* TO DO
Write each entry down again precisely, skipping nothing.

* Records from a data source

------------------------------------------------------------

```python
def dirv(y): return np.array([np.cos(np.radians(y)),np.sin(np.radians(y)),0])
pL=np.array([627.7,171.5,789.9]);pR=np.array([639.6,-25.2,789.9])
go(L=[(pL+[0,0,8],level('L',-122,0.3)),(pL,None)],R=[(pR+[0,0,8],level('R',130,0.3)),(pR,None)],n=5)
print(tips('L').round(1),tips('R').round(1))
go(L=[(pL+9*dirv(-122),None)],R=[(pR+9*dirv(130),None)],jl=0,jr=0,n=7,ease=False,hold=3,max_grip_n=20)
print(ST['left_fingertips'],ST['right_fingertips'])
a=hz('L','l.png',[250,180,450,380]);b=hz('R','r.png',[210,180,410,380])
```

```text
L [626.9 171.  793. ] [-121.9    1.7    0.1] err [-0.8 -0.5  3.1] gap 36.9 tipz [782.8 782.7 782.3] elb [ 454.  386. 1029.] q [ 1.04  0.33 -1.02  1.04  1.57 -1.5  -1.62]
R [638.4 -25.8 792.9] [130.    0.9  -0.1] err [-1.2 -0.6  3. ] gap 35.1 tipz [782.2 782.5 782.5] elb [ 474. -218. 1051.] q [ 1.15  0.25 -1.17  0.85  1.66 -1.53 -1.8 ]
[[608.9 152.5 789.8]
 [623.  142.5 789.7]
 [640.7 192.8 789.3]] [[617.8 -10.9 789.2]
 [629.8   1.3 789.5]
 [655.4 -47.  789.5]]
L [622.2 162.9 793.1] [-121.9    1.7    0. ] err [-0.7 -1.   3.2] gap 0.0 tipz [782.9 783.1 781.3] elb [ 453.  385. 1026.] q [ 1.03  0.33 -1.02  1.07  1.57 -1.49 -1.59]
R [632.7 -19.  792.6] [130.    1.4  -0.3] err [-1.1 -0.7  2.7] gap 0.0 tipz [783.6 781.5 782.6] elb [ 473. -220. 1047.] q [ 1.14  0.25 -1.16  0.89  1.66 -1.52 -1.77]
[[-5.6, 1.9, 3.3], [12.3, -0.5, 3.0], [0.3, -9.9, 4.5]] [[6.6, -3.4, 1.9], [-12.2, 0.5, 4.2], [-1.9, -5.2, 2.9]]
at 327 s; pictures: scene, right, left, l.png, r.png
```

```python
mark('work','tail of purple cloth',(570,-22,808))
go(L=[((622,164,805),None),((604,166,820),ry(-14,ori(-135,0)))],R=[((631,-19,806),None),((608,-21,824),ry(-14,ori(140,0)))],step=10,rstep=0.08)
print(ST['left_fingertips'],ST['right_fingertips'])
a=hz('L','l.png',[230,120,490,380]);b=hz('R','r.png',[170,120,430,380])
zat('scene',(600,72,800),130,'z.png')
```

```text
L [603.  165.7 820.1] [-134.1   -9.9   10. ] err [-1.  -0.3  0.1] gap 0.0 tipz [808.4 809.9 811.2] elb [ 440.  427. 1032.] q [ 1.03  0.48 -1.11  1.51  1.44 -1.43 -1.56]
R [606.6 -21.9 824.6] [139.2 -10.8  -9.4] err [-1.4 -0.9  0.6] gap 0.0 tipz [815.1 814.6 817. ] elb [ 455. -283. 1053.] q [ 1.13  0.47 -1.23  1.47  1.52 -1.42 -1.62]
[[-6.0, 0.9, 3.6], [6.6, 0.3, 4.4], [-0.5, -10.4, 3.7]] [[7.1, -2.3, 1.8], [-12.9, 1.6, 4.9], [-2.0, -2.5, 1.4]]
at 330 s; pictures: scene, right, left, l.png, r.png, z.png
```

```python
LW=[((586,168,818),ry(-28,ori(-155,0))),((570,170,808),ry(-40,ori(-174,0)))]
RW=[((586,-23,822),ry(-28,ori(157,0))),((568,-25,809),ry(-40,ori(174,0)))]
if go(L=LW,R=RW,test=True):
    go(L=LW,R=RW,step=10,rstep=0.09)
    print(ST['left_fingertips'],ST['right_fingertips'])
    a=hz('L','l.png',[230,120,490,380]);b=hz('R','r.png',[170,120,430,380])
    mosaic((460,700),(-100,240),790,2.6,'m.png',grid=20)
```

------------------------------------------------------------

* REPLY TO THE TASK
```python
def dirv(y): return np.array([np.cos(np.radians(y)),np.sin(np.radians(y)),0])
pL=np.array([627.7,171.5,789.9]);pR=np.array([639.6,-25.2,789.9])
go(L=[(pL+[0,0,8],level('L',-122,0.3)),(pL,None)],R=[(pR+[0,0,8],level('R',130,0.3)),(pR,None)],n=5)
print(tips('L').round(1),tips('R').round(1))
go(L=[(pL+9*dirv(-122),None)],R=[(pR+9*dirv(130),None)],jl=0,jr=0,n=7,ease=False,hold=3,max_grip_n=20)
print(ST['left_fingertips'],ST['right_fingertips'])
a=hz('L','l.png',[250,180,450,380]);b=hz('R','r.png',[210,180,410,380])
```

```text
L [626.9 171.  793. ] [-121.9    1.7    0.1] err [-0.8 -0.5  3.1] gap 36.9 tipz [782.8 782.7 782.3] elb [ 454.  386. 1029.] q [ 1.04  0.33 -1.02  1.04  1.57 -1.5  -1.62]
R [638.4 -25.8 792.9] [130.    0.9  -0.1] err [-1.2 -0.6  3. ] gap 35.1 tipz [782.2 782.5 782.5] elb [ 474. -218. 1051.] q [ 1.15  0.25 -1.17  0.85  1.66 -1.53 -1.8 ]
[[608.9 152.5 789.8]
 [623.  142.5 789.7]
 [640.7 192.8 789.3]] [[617.8 -10.9 789.2]
 [629.8   1.3 789.5]
 [655.4 -47.  789.5]]
L [622.2 162.9 793.1] [-121.9    1.7    0. ] err [-0.7 -1.   3.2] gap 0.0 tipz [782.9 783.1 781.3] elb [ 453.  385. 1026.] q [ 1.03  0.33 -1.02  1.07  1.57 -1.49 -1.59]
R [632.7 -19.  792.6] [130.    1.4  -0.3] err [-1.1 -0.7  2.7] gap 0.0 tipz [783.6 781.5 782.6] elb [ 473. -220. 1047.] q [ 1.14  0.25 -1.16  0.89  1.66 -1.52 -1.77]
[[-5.6, 1.9, 3.3], [12.3, -0.5, 3.0], [0.3, -9.9, 4.5]] [[6.6, -3.4, 1.9], [-12.2, 0.5, 4.2], [-1.9, -5.2, 2.9]]
at 327 s; pictures: scene, right, left, l.png, r.png
```

```python
mark('work','tail of purple cloth',(570,-22,808))
go(L=[((622,164,805),None),((604,166,820),ry(-14,ori(-135,0)))],R=[((631,-19,806),None),((608,-21,824),ry(-14,ori(140,0)))],step=10,rstep=0.08)
print(ST['left_fingertips'],ST['right_fingertips'])
a=hz('L','l.png',[230,120,490,380]);b=hz('R','r.png',[170,120,430,380])
zat('scene',(600,72,800),130,'z.png')
```

```text
L [603.  165.7 820.1] [-134.1   -9.9   10. ] err [-1.  -0.3  0.1] gap 0.0 tipz [808.4 809.9 811.2] elb [ 440.  427. 1032.] q [ 1.03  0.48 -1.11  1.51  1.44 -1.43 -1.56]
R [606.6 -21.9 824.6] [139.2 -10.8  -9.4] err [-1.4 -0.9  0.6] gap 0.0 tipz [815.1 814.6 817. ] elb [ 455. -283. 1053.] q [ 1.13  0.47 -1.23  1.47  1.52 -1.42 -1.62]
[[-6.0, 0.9, 3.6], [6.6, 0.3, 4.4], [-0.5, -10.4, 3.7]] [[7.1, -2.3, 1.8], [-12.9, 1.6, 4.9], [-2.0, -2.5, 1.4]]
at 330 s; pictures: scene, right, left, l.png, r.png, z.png
```

```python
LW=[((586,168,818),ry(-28,ori(-155,0))),((570,170,808),ry(-40,ori(-174,0)))]
RW=[((586,-23,822),ry(-28,ori(157,0))),((568,-25,809),ry(-40,ori(174,0)))]
if go(L=LW,R=RW,test=True):
    go(L=LW,R=RW,step=10,rstep=0.09)
    print(ST['left_fingertips'],ST['right_fingertips'])
    a=hz('L','l.png',[230,120,490,380]);b=hz('R','r.png',[170,120,430,380])
    mosaic((460,700),(-100,240),790,2.6,'m.png',grid=20)
```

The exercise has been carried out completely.